Actuarial Meeting Notes: Mortality Differences
As my intro stated, last Tuesday I was at an actuarial conference, and I presented on group and individual life insurance. There is a section on mortality, if you’re interested. (It’s just the slides in PDF, not a recording of my presentation.) Go there if you want to see what one of my Powerpoint presentations usually looks like for work.
However, I do want to point out a different presentation on mortality experience, from some actuaries at Oliver Wyman, Lisa Grieco and Mark Spong. Titled “Mortality Improvement Trends by Socioeconomic Drivers”, it was a presentation of some of their work published at the Society of Actuaries last October… and I was intrigued by their results.
They got to do something I’ve looked at, which is to get super-special access to Census, etc., data (and this requires all sorts of clearance, yadda yadda) so that you can do research on disaggregated data - that is, use individual-level data.
But it’s a real pain in the ass… and I don’t have time/patience for this. So kudos that they did this!
They were trying to develop a model and test out how strong different variables were in explaining mortality differences:
This is a really geeking-out sort of thing, and the data itself has some interesting patterns (and I’m about to write something for work using this). There are a few patterns that make one wonder why certain divergences in mortality improvement (all of this is only up to 2015, so no pandemic experience is involved):
I will talk shop for a short moment — life insurance is very competitive in the U.S. along a lot of dimensions, and when actuaries develop our mortality assumptions, we don’t assume that mortality in the future will be the same as it is today. But we know that the “shape” of mortality improvement is not level — the Society of Actuaries has experience studies, across multiple insurance companies, and we also look at the general population.
We also know that different companies may have different mixes of policyholders — I used to work at TIAA, whose main client base is university professors. That’s different from Knights of Columbus, a Catholic fraternal group, or USAA, which is for members of the U.S. Armed Forces (active or retired) and qualified family members.
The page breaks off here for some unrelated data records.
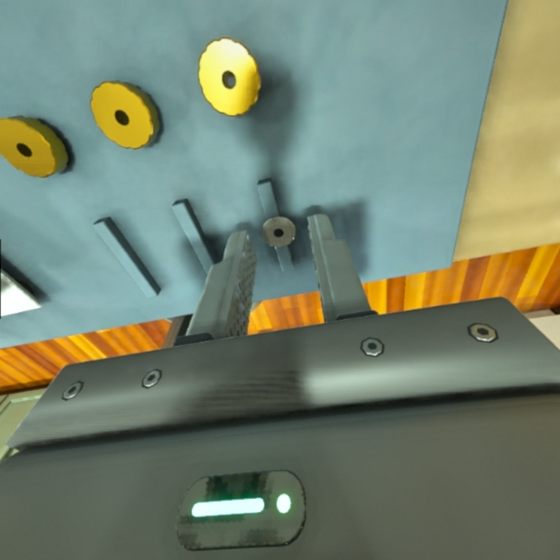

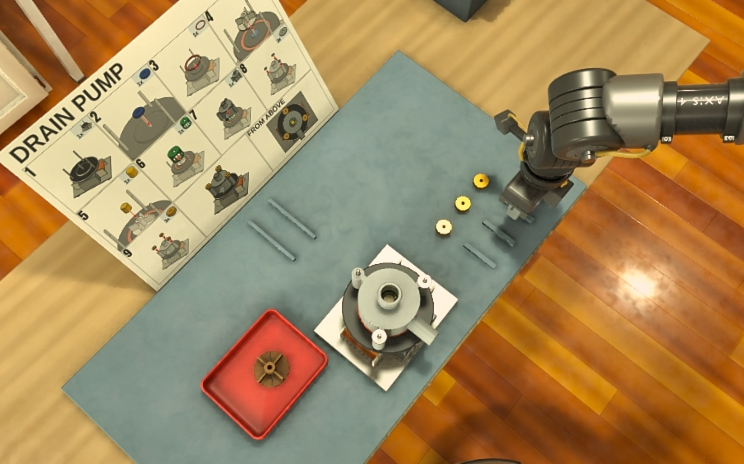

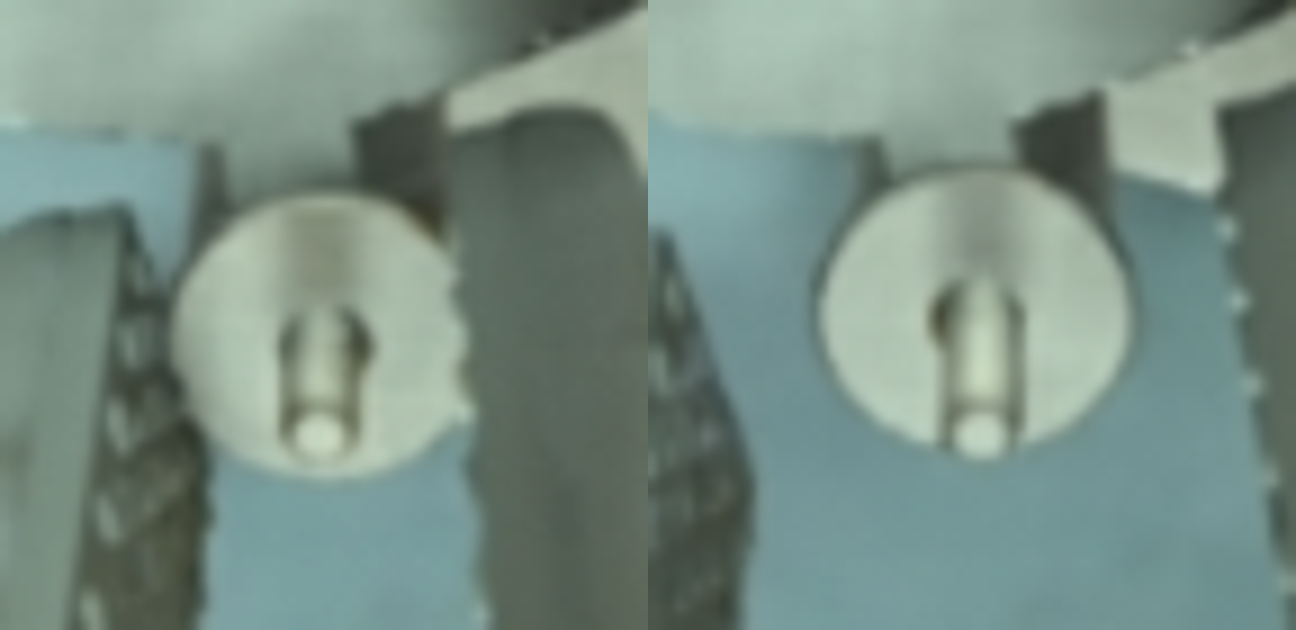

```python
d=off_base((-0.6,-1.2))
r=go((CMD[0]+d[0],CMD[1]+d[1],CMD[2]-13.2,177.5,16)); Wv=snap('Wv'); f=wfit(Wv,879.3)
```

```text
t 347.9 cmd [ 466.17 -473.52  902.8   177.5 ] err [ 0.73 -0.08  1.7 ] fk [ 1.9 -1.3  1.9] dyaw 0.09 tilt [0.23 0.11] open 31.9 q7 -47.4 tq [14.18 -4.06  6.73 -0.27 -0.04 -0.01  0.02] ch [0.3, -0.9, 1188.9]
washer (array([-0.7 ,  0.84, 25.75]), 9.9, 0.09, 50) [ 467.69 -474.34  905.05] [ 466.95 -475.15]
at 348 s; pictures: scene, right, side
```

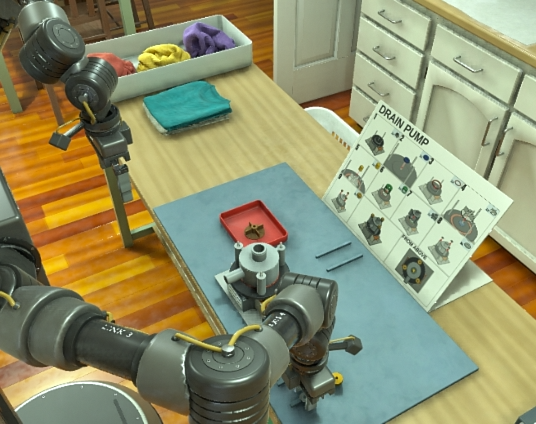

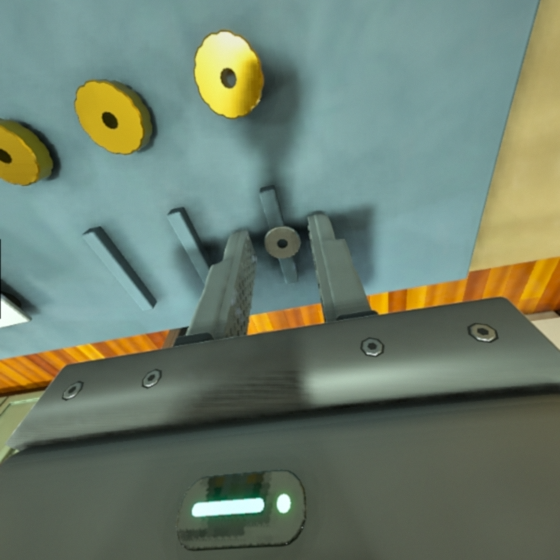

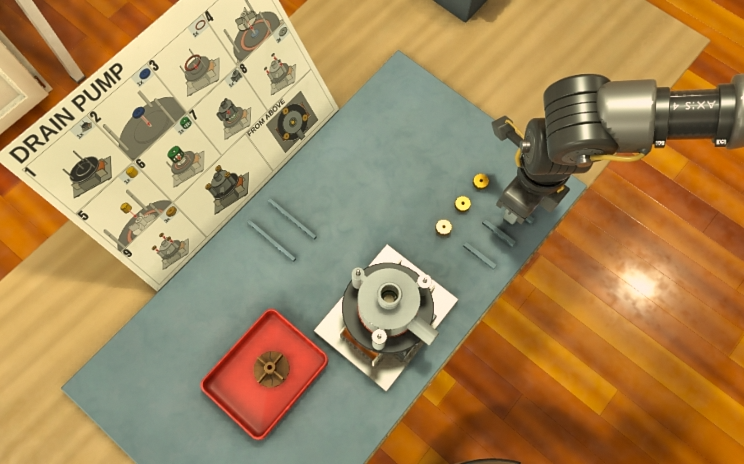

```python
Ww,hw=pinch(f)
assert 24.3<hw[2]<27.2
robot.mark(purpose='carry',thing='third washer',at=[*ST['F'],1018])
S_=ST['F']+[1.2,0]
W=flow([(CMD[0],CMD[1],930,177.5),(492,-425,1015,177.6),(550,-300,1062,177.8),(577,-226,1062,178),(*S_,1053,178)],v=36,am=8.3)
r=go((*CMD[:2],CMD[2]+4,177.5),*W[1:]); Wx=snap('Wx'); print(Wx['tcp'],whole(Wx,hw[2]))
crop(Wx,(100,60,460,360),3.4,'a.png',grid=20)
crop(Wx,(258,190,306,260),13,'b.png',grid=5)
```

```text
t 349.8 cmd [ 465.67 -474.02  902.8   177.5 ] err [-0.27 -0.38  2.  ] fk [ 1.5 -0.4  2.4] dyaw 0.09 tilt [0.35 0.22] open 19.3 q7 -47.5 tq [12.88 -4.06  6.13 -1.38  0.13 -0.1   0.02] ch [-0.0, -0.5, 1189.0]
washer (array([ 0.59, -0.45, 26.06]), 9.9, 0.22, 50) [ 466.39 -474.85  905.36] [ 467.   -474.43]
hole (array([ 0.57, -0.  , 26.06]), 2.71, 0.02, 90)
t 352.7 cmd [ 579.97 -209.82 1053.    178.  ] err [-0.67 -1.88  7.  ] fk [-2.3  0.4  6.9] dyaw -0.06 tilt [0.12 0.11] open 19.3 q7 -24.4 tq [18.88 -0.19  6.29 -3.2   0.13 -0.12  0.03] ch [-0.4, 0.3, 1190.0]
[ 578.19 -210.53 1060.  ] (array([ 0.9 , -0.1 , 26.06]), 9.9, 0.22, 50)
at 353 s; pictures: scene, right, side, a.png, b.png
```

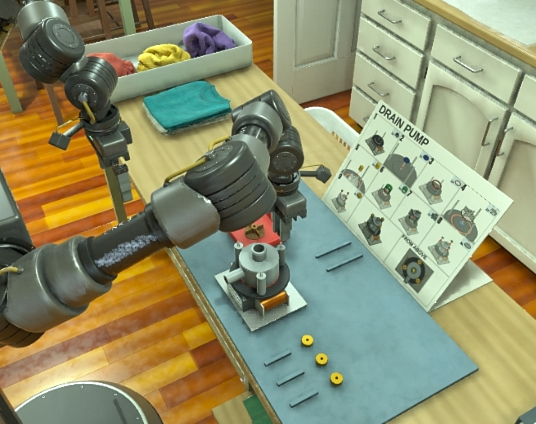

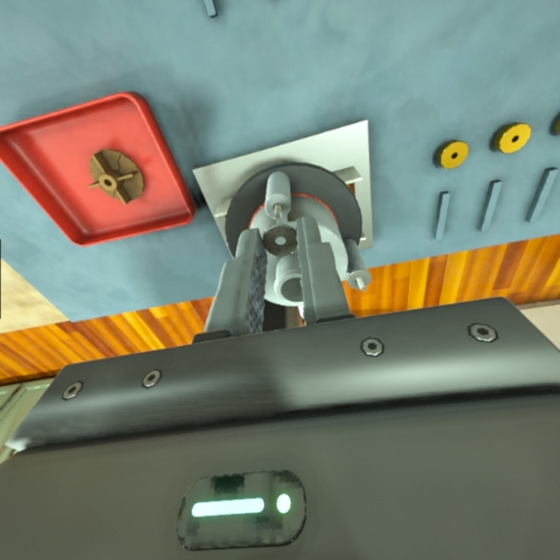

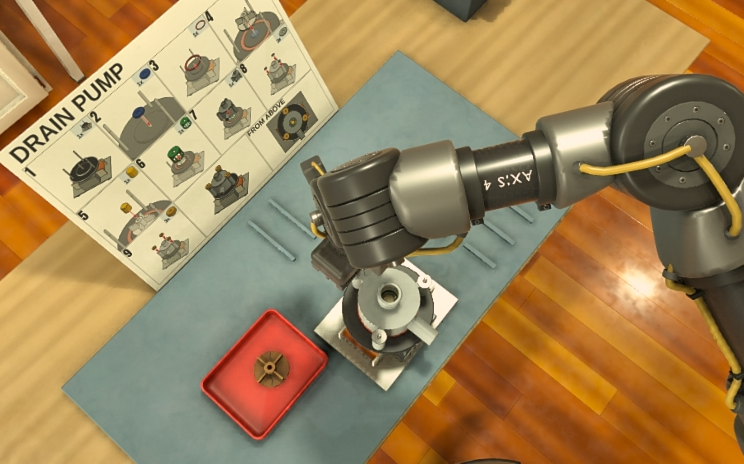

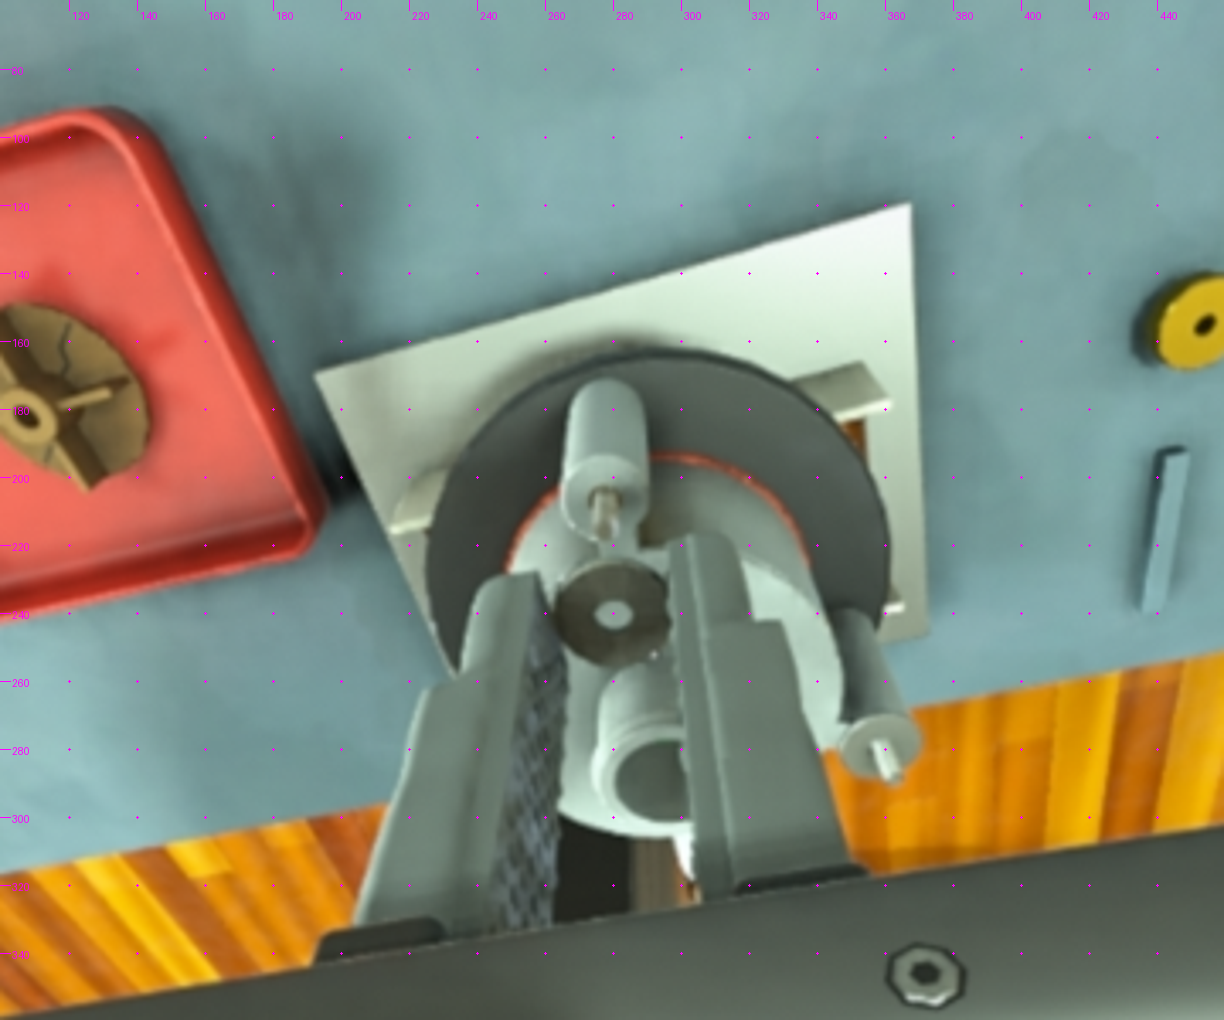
These all have different customer profiles. Insurers will develop how they assume their business’s mortality will go into the future based on who their customers are, and the underwriting information they have.
So every so often a life insurer may have “bad mortality experience”. It doesn’t mean that more policyholders die than the general population for the same ages — it means more people died than the insurer had originally expected. And if the insurer expected the older folks to have had mortality to improve better than it actually did….
….well, this actually happened to many insurers before the pandemic.
And, it seems, something was happening in the general population where older people didn’t have as rapid mortality improvement as younger people, and, in particular, their mortality was getting worse (that’s what the negative numbers mean).
Back to the researchers - their research report is here: Mortality Improvement Trends, Independent Analysis on Socioeconomic and Other Drivers, and they’ve got a spreadsheet model I’m going to play with. Looks like fun.